Sea Wolf (A Compass Rose Novel, 2) by Anna Burke

Sea Wolf (A Compass Rose Novel, 2) by Anna Burke

Author:Anna Burke [Burke, Anna]
Language: eng
Format: epub
ISBN: 9781612942025
Publisher: Bywater Books
Published: 2021-06-08T23:29:25+00:00


East

Captain’s Log

Captain Miranda Stillwater

Man o’ War

February 25, 2514

11°52’12”N, 4°28’48”W

Raid scheduled to replete lost inventory and restore morale. Mission to Symbiont forestalled at the moment.

[Redacted]

Instructions: The following letter is to be given to Compass Rose in the event of my death.

Rose, I’m sorry. You were right to ask for time. You should never have given me any of your time. I wanted to protect you. But you’re right: that isn’t my call. You were naïve, when you came to my ship, but not as naïve as I thought you were—or as you thought you were. You surprised me. You surprised all of us. I’m not half as brave. When Amaryllis found me, I wanted to die. She gave me purpose, and she loved me, Rose, and she trusted me, which was a mistake. But she recognized something in me. It’s the same thing I recognized in her, and that I recognized in Comita, and, yes, that I recognized in you. We’re all willing to burn for what we believe in.

I’m not making excuses for her. She’s cold. She’s brutal. And I loved her, too. Not like I love you. She and I were never like that. But I know what it’s like to love someone like me: someone who can be monstrous. And, as I did, you eventually came to your senses and acted according to your principles. I hate that I’m proud of you for that.

The people I love get hurt, Rose. When we first started this, I told myself I wouldn’t let you matter to me. That you were just a pretty pair of eyes.
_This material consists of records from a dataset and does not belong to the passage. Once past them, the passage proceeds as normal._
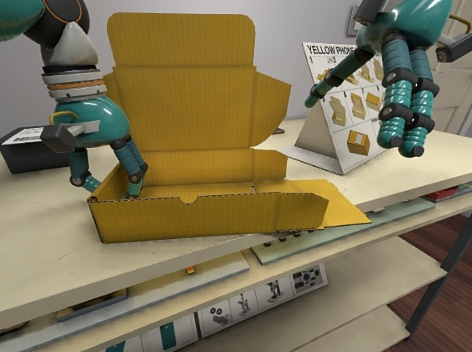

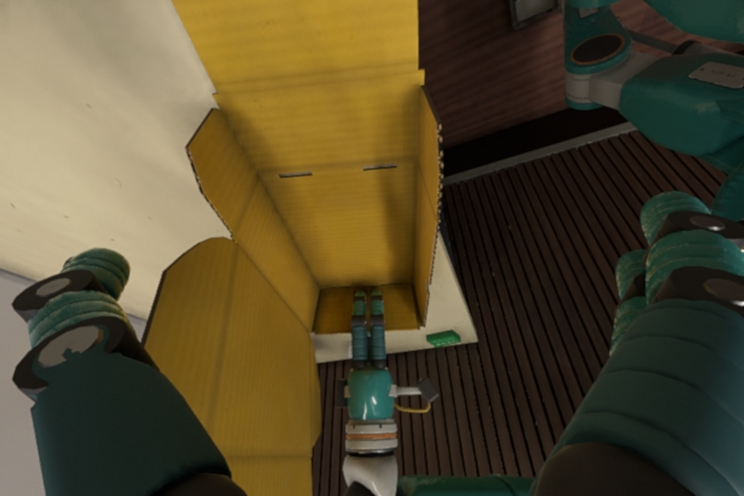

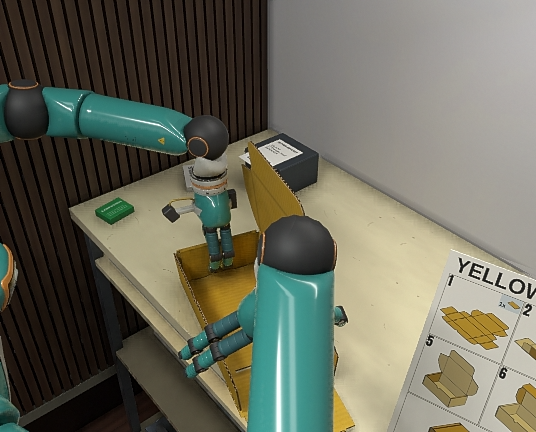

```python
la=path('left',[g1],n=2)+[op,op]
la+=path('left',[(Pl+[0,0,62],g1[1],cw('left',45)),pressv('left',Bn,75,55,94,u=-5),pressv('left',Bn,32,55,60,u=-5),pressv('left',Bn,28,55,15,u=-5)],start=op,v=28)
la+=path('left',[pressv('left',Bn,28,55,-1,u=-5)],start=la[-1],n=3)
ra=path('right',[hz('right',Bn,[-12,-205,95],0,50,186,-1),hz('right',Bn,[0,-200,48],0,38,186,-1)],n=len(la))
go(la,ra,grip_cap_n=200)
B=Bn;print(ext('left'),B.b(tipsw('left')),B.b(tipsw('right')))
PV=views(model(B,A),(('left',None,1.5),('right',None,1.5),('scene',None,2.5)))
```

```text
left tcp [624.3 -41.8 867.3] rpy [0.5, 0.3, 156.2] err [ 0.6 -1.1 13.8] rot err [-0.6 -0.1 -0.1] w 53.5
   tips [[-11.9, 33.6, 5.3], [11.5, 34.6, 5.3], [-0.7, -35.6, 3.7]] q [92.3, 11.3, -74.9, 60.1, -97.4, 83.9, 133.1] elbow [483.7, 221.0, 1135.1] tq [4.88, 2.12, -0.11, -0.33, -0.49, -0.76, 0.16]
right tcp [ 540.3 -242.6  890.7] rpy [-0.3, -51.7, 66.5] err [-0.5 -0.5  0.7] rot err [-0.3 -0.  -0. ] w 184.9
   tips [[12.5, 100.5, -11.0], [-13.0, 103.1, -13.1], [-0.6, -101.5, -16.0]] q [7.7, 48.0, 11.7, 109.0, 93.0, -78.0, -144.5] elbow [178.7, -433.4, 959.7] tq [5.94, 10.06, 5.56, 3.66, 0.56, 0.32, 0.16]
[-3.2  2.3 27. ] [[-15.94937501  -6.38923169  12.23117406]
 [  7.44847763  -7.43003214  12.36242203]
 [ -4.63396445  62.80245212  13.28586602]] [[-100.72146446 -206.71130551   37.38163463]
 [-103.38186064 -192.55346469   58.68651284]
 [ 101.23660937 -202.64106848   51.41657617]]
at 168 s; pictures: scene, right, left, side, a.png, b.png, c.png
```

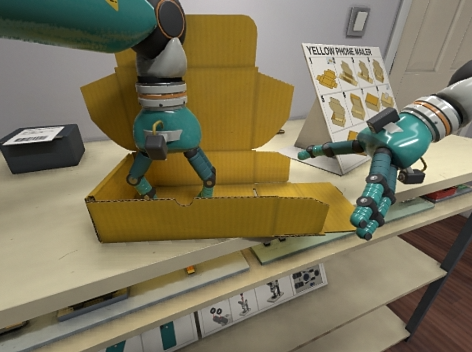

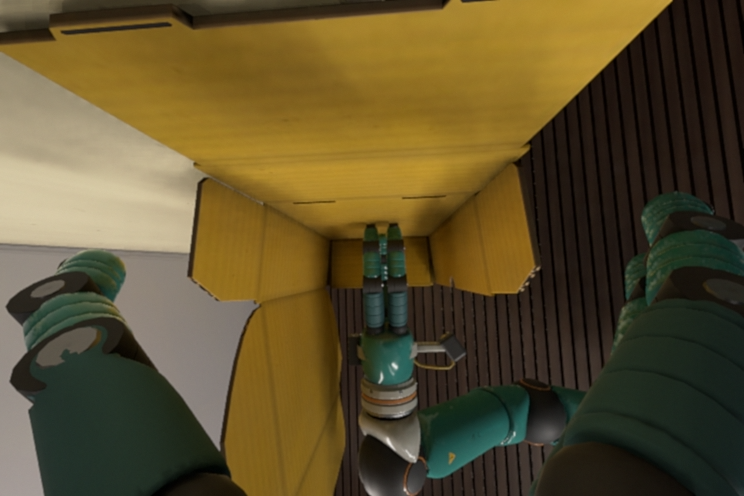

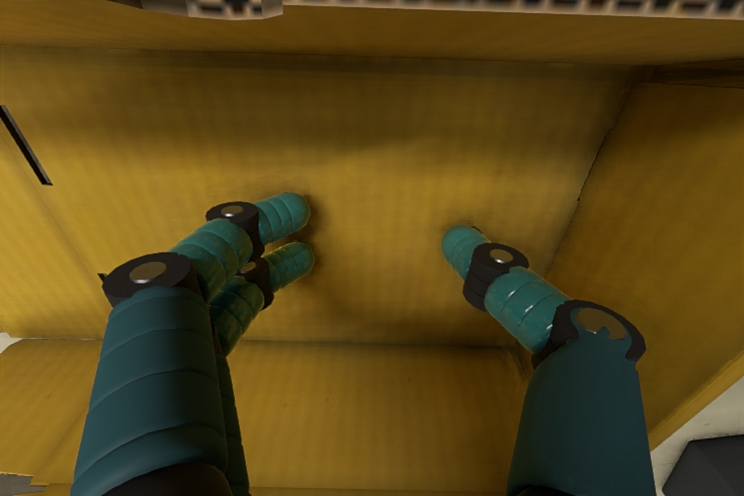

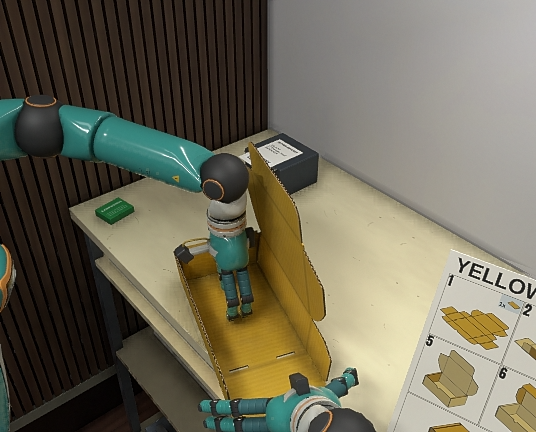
I couldn’t afford to lose anyone else. But then I got to know you. I saw the rage in you, beneath the surface, and I recognized it. We both know what it is to be tossed away. Because of that, I should have trusted you to understand. You deserve someone who respects you enough to trust you with their failures and their fears, as well as their successes. I wanted to be that person for you. But it was always going to take a long time to work past these scars, if I ever could. Still, I would have selfishly asked for your patience. I would have given you all the time you needed, and I would have been there, waiting, whenever you were ready.